A bleakly dark storyline edged with laugh-out-loud humor is met with talented actors in the regional premiere of Martin McDonagh’s play, “The Beauty Queen of Leenane,” which is appearing at Cal Poly’s Alex and Faye Spanos Theatre through Saturday.
Set in the Irish village of Leenane in 1989, the plot focuses on the volatile relationship between 40-year-old Maureen Folan and her 70-year-old mother, Mag. The two engage in cruel cycles of confrontation, each malicious action inciting a greater and crueler revenge.
“The Beauty Queen of Leenane” is performed in Irish dialect, which all of the actors pull off with ease.
Audience members follow the characters’ increasingly vicious retaliations with intensifying discomfort, though the hostile atmosphere is periodically broken up with incredibly funny dialogue that catches the viewer off-guard.
Biochemistry freshman Victoria Doroski commands a powerful onstage presence in the role of Maureen. Doroski is both hard-edged and vulnerable as an obscure character whose actions provoke sympathy, fear, and horror from the audience as the complex layers of her personality are revealed.
Maureen is a woman fed-up with her dreary day-to-day life in the bleak and rural Irish country town of Leenane. She returns home every day, cold and wet, to wait on a mentally-abusive mother whose only joys are complaining, belittling her daughter, and devouring biscuits and cups of Complan, a nutritional drink geared towards an older population.

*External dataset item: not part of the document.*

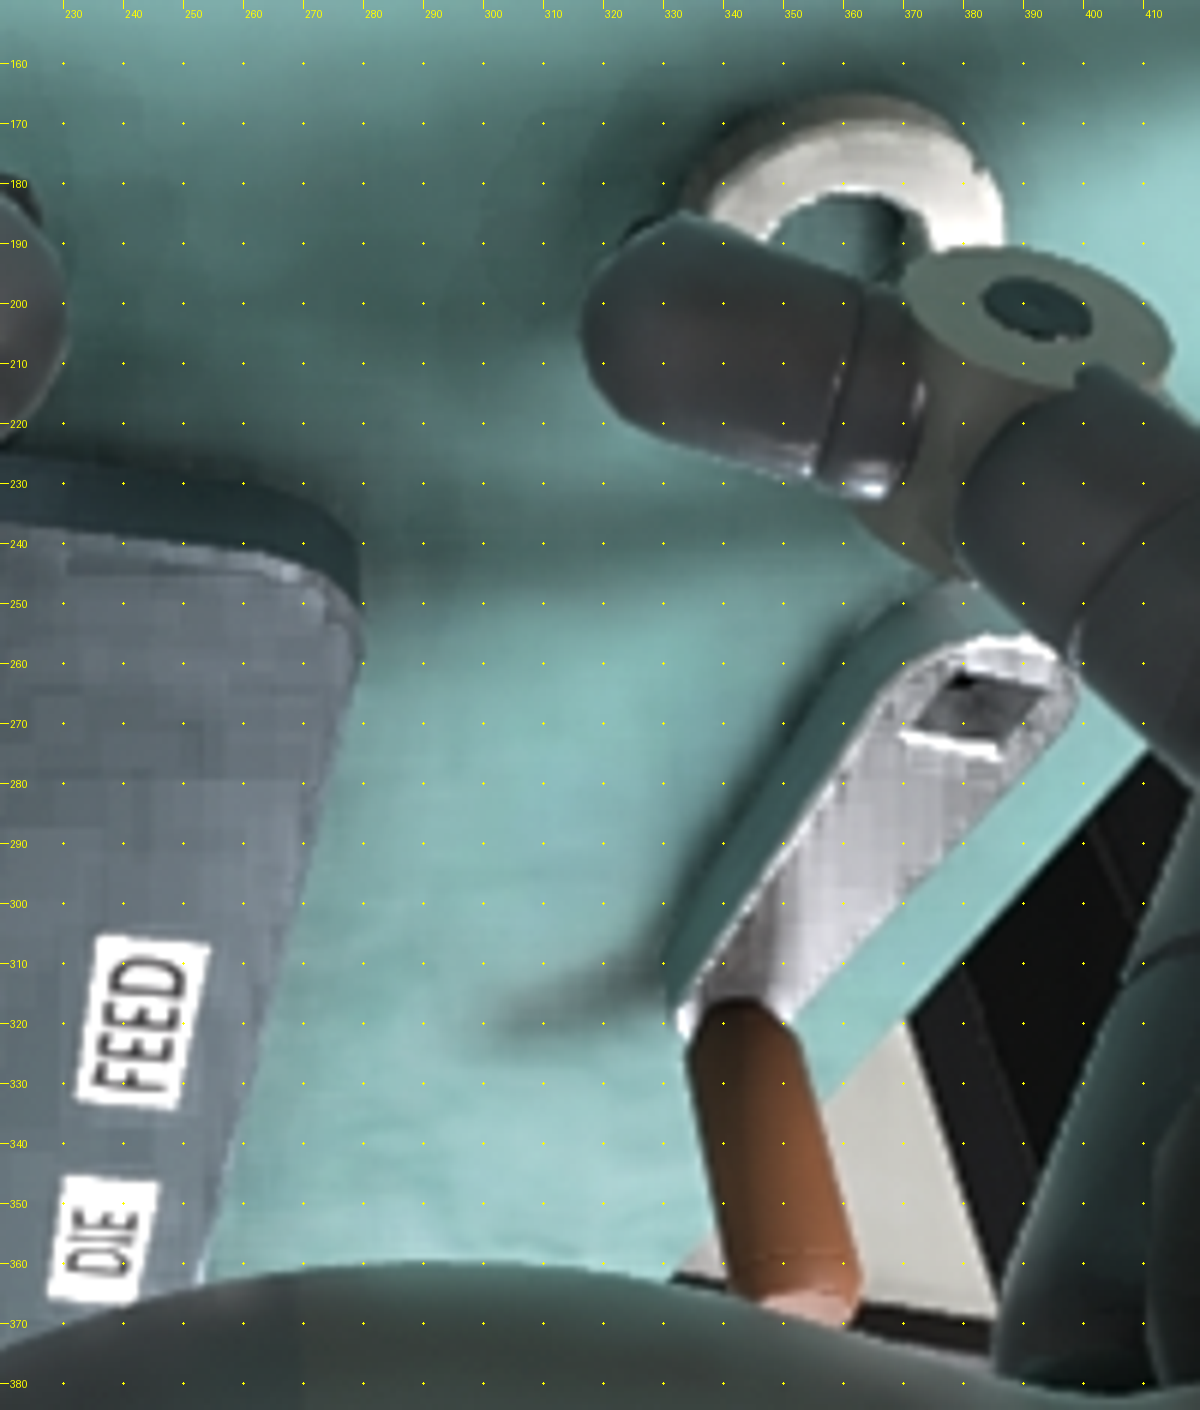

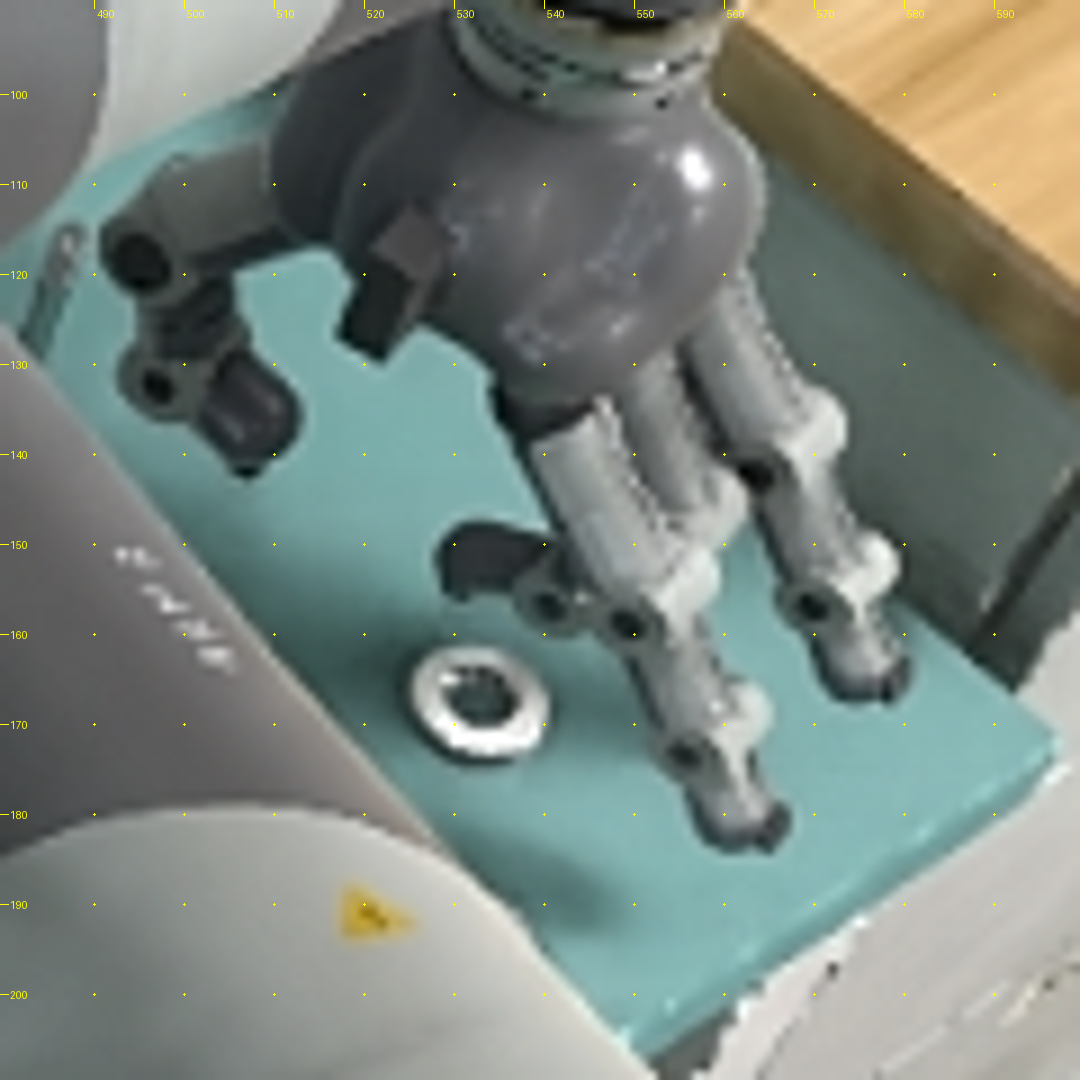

The play’s physical set compliments Maureen’s small and suffocating world. The two women pace across the cramped interior of a cottage, trapped together in a small space. The living area features Maureen’s rocking chair, positioned directly in front of the television, as well as a small, wooden kitchen table with a few hard chairs. The walls and bookshelves are crowded with dishes and candlesticks. A stove and working sink top off the confining set of an Irish, lower-middle class home circa 1989.
Polluted with the smell of her mother’s urine, which Mag dumps from her bedpan down the kitchen sink every morning, the small home is more of a prison for Maureen. Maureen longs for some form of companionship to break her away from her mother and the dirty cottage they share.
Conversely, Mag is terrified of being left alone by her last daughter. Thankfully for Mag, Maureen is unmarried and is unlikely to find another companion, since almost all of the Irish men have gone to England or America in search of work.
This all changes when handsome and charismatic Pato Dooley returns to Leenane from England.
Portrayed by theatre junior Duncan Calladine, Pato charms both Maureen and the audience with his natural humor and sensitivity towards the complex and emotional situations which arise.
Upon his arrival, Maureen glimpses a chance for love and a possible escape from her suffocating mother. But alas, Mag interferes every chance she can get, deceiving her daughter and burning all evidence in the stove. Maureen also interferes with her own plans for love, at times so consumed with a need for retaliation against her mother she loses sight of an escape.
Theatre senior Shawna Hood plays the foul, nagging and manipulative Mag. Hood shines in the role, provoking both hatred and sympathy from the viewer as the storyline unravels. Hood’s talent, voice, and body language mix to create a senile and calculating old woman whose feelings and deceptions are revealed through her animated facial expressions.
Things are further complicated when Ray, Pato’s younger brother, gets in the mix. Portrayed lightheartedly by Cuesta student Chase Mullins, Ray is a hip 19-year-old who strives to be cool and is obsessed with television. Ray serves as Pato’s messenger to Maureen, and delivers comical, witty lines more often than he delivers his brother’s messages.
“The Beauty Queen of Leenane” will run at 8 p.m. through Saturday with an additional 2 p.m. matinee performance on Saturday. Tickets may be purchased at the Performing Arts Ticket Office for $10 for students and $12 for the general public.